Our laboratory experiments have shown that growth of golden algae can occur at salinities ~1-2 psu but only when temperatures are also low. This helps to explain why blooms are possible during winter months in Texas lakes.
Our in-lake experiments in Lake Whitney and Lake Waco, as well as our laboratory experiments, revealed that cyanobacteria, or some other bacteria capable of producing algicides, were able to prevent golden algae from blooming. Identification of this organism is a high priority as it may be a key to managing golden algae blooms.
Our numerical modeling results support the idea that cyanobacteria, through allelopathy, control the timing of golden algae blooms in Lake Granbury.

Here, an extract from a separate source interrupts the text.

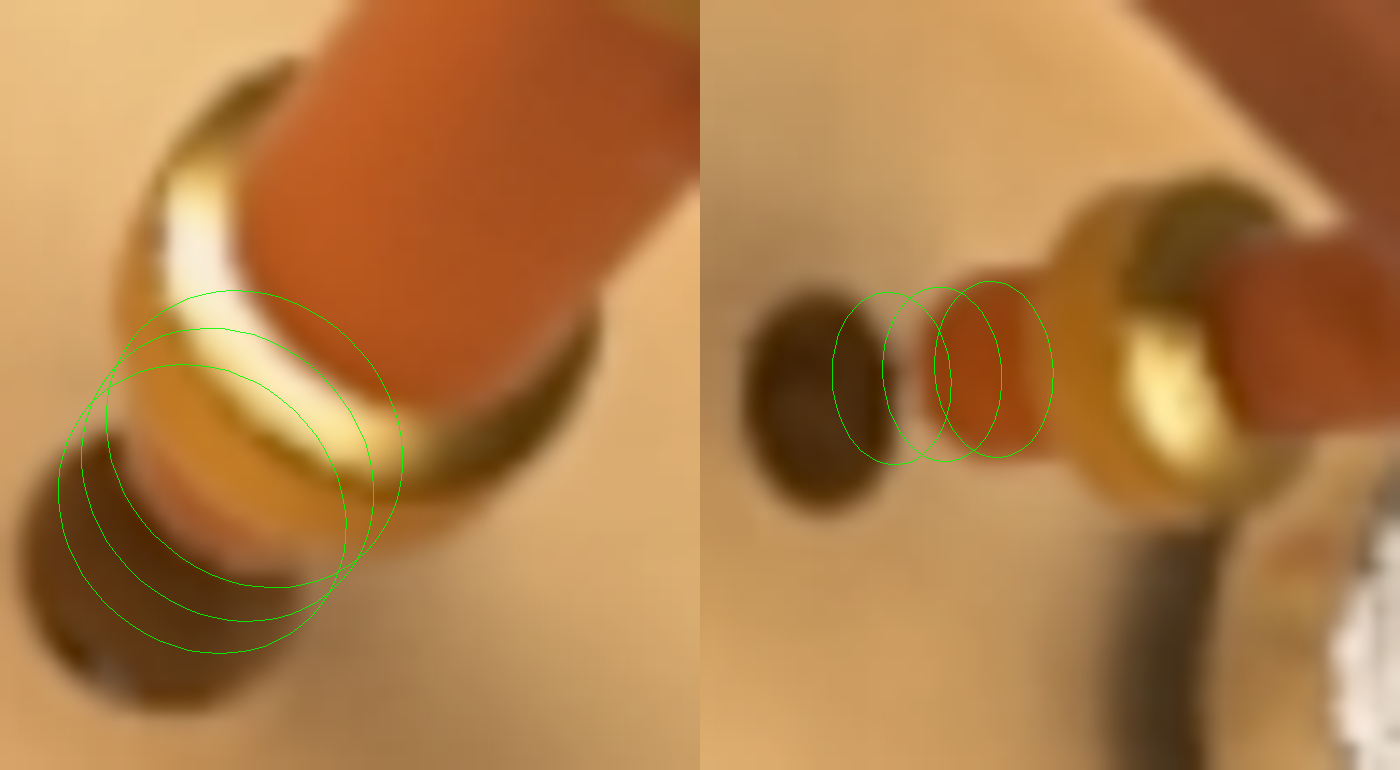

Our in-lake experiments in Lake Whitney and Lake Waco also revealed that as golden algae blooms develop, there are natural enemies (a species of rotifer, and a virus) that help slow the population growth. Again, better characterization of these organisms is a high priority as it may be key to managing golden algae blooms.

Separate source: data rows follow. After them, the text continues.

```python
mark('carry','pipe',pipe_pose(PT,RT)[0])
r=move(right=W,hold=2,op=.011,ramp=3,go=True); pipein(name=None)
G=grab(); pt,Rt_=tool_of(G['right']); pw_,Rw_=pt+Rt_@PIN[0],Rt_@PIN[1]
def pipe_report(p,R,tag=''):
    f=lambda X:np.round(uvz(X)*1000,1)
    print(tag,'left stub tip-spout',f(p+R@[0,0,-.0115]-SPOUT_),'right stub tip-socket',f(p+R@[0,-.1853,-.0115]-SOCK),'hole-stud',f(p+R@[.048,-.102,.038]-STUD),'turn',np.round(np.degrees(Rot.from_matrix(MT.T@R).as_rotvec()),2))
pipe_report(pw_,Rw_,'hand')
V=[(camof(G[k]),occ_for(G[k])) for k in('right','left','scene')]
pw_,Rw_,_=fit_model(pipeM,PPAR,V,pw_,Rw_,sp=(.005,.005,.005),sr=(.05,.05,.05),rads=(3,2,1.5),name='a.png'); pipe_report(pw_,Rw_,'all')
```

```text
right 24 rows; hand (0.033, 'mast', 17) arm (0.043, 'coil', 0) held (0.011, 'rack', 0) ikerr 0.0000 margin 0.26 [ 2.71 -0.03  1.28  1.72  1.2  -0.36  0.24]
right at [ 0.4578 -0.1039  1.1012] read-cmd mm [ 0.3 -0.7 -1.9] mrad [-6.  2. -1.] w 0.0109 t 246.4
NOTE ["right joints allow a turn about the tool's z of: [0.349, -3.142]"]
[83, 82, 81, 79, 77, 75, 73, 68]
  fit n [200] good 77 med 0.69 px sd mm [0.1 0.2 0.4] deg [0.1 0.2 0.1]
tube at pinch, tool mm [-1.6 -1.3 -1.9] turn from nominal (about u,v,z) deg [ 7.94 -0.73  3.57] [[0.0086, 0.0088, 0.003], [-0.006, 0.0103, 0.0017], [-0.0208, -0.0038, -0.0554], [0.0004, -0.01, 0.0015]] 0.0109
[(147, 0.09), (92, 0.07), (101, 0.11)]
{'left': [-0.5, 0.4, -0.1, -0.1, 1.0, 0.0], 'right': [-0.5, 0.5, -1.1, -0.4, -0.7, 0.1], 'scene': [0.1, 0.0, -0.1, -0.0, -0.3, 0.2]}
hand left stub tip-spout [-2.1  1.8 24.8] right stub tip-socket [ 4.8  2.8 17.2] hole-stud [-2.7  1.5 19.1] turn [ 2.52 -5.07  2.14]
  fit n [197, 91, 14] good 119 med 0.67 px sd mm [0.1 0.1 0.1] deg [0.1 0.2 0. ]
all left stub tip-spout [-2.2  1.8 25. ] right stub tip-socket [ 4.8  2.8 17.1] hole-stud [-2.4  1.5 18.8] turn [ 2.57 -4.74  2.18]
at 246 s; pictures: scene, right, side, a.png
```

Potential management of P. parvum in Texas lakes
Manipulation of cove waters may be a key to mitigating P. parvum blooms. Should coves serve as a hot spot for bloom initiation, preventing bloom development in those areas could prevent large lake-scale blooms altogether. Should blooms develop elsewhere, manipulation of coves may still prove beneficial, as it may create refuge habitat for fish, thereby accelerating the recovery of fisheries after blooms have subsided.

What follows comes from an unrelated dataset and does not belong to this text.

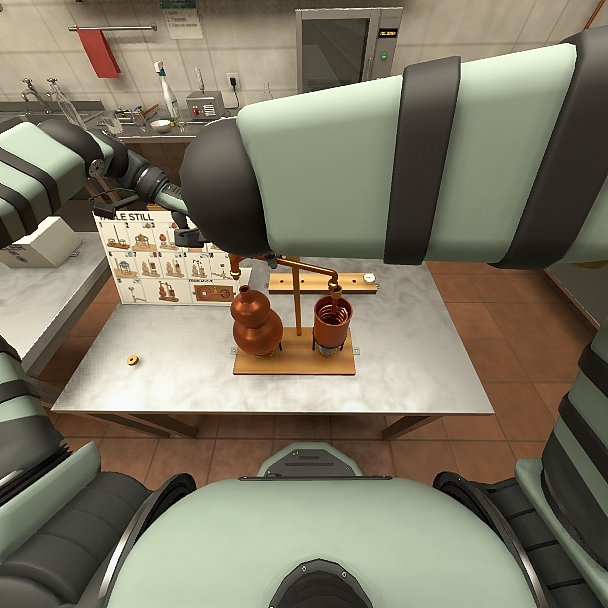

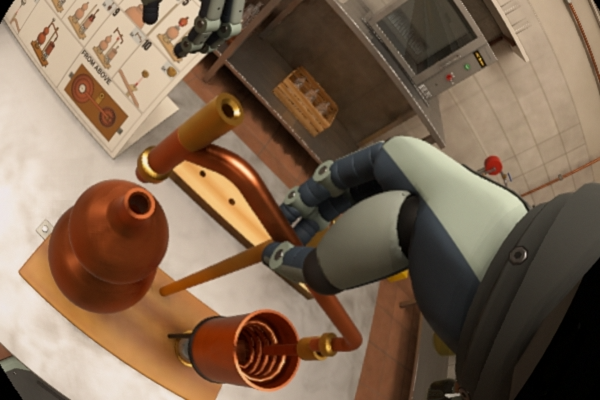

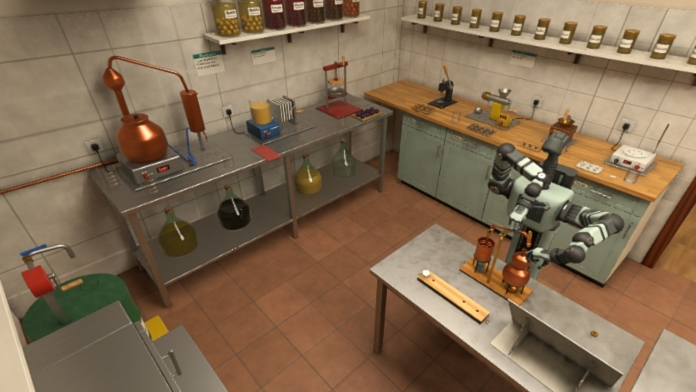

Our laboratory and in-lake experiments and field monitoring have shown that nutrient additions will remove toxicity and prevent golden algae from blooming. In fact, other algae displace the golden algae after nutrient additions. Additions of ammonia are particularly effective, even at low doses (much lower than what is employed in fish hatchery ponds). Application of ammonia in limited areas of lakes, such as in coves, should be explored as a management option.
Our laboratory experiments and field monitoring also show that the potency of toxins produced by P. parvum is greatly reduced when water pH is lower, closer to neutral levels. Application of mild acid to limited areas of lakes (but not to a level where acidic conditions are created), such as in coves, should be explored as a management option.
Our field monitoring and mathematical modeling revealed that flushing/dilution at high enough levels could prevent P. parvum from forming blooms and/or terminate existing blooms. This technique could work using deeper waters within a lake to flush the surface waters of limited areas of the same lakes, such as in coves and should be explored as a management option. In this way, water releases from upstream reservoirs would not be necessary and there would be no addition of nutrients in the lake.
Biomanipulation of P. parvum, i.e., through taxon-specific algal pathogens and/or grazing by toxin-resistant zooplankton, has promise and should be explored in future research.
Finally, our laboratory and in-lake experiments have also shown that additions of barely straw extract (useful for controlling some nuisance algae) have no effect on golden algae blooms and should not be employed as a management technique.